Mecz jak pogoda...
W meczu 5 kolejki IV ligi KP Unia Racibórz przegrała na własnym stadionie z GKS Gwarek Ornontowice 0:3 (0:1). Goście z Ornontowic do drużyna z aspiracjami na awans do III ligi, co też było widać podczas spotkania. Gwarek cały czas kontrolował grę na boisku, lepiej prezentował się od gospodarzy pod względem fizycznym i czysto piłkarskim. Choć wygrana Gwarka Ornontowice była zasłużona to nie można pominąć faktu, że chociaż Unia przegrywała trzema bramkami to zawodnicy walczyli do ostatniego gwizdka.
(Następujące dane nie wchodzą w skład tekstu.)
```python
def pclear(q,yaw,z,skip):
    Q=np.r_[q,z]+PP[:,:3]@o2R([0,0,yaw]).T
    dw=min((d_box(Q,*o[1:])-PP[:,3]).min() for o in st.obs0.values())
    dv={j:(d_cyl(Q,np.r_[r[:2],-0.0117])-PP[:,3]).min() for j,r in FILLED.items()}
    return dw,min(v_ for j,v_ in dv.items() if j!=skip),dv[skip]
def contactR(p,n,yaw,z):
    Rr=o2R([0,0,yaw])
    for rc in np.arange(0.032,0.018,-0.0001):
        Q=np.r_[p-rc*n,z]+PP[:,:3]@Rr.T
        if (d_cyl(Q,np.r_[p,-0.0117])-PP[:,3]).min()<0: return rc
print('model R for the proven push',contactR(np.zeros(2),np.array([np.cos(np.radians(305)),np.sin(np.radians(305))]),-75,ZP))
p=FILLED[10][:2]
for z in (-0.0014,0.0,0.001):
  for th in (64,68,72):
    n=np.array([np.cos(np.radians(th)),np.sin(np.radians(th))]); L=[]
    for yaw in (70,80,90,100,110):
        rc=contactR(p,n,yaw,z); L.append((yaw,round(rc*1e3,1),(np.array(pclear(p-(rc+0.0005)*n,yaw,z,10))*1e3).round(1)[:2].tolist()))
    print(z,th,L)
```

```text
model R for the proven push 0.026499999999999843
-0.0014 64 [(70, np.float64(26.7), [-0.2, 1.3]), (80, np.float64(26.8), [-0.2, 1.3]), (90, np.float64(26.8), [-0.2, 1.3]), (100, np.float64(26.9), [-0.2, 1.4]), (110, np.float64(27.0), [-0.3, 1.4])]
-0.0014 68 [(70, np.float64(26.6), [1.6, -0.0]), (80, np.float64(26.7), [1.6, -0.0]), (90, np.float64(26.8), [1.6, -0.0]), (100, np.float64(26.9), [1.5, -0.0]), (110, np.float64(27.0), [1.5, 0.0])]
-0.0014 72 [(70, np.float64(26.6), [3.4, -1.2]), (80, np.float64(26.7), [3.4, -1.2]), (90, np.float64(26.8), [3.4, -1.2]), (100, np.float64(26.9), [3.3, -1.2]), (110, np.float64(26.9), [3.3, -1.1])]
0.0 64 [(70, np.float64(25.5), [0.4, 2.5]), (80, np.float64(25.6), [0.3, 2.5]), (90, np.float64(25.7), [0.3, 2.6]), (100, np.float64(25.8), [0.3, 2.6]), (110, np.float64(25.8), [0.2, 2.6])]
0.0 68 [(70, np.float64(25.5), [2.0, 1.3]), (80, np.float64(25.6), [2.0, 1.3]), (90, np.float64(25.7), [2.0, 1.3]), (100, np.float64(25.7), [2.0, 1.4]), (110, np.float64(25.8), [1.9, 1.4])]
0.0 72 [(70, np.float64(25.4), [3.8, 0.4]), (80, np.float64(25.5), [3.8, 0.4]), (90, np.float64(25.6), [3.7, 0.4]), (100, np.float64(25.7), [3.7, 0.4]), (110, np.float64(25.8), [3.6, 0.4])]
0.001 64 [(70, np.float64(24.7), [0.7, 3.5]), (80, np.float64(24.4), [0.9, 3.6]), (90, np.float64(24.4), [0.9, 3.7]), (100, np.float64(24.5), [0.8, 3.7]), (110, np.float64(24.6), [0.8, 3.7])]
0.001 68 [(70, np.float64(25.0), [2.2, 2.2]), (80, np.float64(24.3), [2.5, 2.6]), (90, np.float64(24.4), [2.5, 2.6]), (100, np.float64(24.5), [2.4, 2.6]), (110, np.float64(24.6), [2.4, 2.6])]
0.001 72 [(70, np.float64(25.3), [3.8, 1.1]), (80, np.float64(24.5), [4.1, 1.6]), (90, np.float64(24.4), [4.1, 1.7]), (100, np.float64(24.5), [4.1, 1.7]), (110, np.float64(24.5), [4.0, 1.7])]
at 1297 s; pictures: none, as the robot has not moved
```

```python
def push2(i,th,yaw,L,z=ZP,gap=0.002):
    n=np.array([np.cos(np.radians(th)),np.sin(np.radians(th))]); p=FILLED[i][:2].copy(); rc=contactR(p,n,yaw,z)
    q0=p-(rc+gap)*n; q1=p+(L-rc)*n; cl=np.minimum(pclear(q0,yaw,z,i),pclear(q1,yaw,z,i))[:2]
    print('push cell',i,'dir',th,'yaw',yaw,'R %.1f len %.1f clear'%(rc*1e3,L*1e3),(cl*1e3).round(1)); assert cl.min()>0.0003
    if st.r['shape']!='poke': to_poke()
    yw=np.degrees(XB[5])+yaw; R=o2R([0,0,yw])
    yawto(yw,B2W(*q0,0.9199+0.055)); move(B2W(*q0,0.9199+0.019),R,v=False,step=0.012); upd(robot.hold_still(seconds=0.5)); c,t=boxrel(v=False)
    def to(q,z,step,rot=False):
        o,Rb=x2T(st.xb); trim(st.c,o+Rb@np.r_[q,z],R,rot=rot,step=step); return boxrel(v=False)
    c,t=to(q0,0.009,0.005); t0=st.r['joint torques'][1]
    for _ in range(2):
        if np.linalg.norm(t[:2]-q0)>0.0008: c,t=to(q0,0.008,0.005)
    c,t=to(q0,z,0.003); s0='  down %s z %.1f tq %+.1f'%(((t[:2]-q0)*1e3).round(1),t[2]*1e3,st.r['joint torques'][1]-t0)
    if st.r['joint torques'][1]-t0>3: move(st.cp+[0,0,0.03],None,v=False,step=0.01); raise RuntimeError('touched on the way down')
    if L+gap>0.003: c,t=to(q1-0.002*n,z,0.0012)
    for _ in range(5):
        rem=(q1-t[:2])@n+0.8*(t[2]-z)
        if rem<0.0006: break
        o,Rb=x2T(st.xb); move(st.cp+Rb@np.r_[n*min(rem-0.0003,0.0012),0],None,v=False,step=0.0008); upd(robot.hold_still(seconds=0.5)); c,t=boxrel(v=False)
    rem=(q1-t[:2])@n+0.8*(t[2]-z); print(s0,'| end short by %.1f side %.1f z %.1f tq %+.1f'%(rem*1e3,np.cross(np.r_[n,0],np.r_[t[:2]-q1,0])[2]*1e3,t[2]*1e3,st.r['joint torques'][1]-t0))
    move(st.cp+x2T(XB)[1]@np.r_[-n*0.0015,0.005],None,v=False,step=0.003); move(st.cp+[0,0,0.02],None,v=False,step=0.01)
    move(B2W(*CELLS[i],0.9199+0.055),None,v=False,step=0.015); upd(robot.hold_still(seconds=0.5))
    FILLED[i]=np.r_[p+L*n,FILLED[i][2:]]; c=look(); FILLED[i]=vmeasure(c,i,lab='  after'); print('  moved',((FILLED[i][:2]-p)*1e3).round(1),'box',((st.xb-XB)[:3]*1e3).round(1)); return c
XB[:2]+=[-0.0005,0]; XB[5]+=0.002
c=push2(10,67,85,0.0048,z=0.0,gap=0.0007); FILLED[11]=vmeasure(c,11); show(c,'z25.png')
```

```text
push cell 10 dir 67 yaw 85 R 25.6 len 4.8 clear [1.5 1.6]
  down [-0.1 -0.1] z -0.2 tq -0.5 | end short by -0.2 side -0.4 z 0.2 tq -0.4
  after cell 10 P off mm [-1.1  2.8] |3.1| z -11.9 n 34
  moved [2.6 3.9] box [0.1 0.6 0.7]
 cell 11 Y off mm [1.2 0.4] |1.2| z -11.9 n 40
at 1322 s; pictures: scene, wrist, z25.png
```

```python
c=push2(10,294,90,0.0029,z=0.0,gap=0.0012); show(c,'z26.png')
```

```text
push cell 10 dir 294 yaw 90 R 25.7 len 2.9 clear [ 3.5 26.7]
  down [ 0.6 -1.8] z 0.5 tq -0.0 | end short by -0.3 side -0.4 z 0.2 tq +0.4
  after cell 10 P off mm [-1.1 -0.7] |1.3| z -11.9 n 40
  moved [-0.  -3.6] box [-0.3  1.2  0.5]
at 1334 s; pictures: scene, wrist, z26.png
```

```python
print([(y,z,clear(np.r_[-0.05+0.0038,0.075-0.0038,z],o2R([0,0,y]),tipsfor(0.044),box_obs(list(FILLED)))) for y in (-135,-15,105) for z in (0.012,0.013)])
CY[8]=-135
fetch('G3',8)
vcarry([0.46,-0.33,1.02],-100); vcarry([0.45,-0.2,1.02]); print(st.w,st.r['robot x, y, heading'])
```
KP Unia Racibórz – GKS Gwarek Ornontowice 0:3 (0:1)
Bramki: 0:1 Boczar 7, 0:2 Michalski 48, 0:3 Dyka 67.
KP Unia Racibórz: Szymon Kubów, Dariusz Binek , Artur Potaczek, Dawid Fryt, Jarosław Rachwalski, Marek Prusicki (Damian Krueger 80), Łukasz Haras, Patryk Podstawka, Rafał Haras (Marcin Rusin 63), Mirosław Pniewski (Arkadiusz Łątkowski 89), Arkadiusz Klimaszka (Damian Gawryluk 46).
Andrzej Marców, trener KP Unia Racibórz – Drużyna Gwarka była lepszym zespołem od nas. Za dużo mieliśmy strat i niewymuszonych błędów. W meczu mieliśmy tylko jedną sytuację bramkową. To było najsłabsze spotkanie Unii, jakie rozegrała w tym sezonie.
Jarosław Zajdel, trener GKS Gwarek Ornontowice – Wygraliśmy zasłużenie, byliśmy zespołem lepszym w przekroju całego spotkania. Bramki były kwestią czasu. Muszę pochwalić chłopaków za dobrą i konsekwentną grę.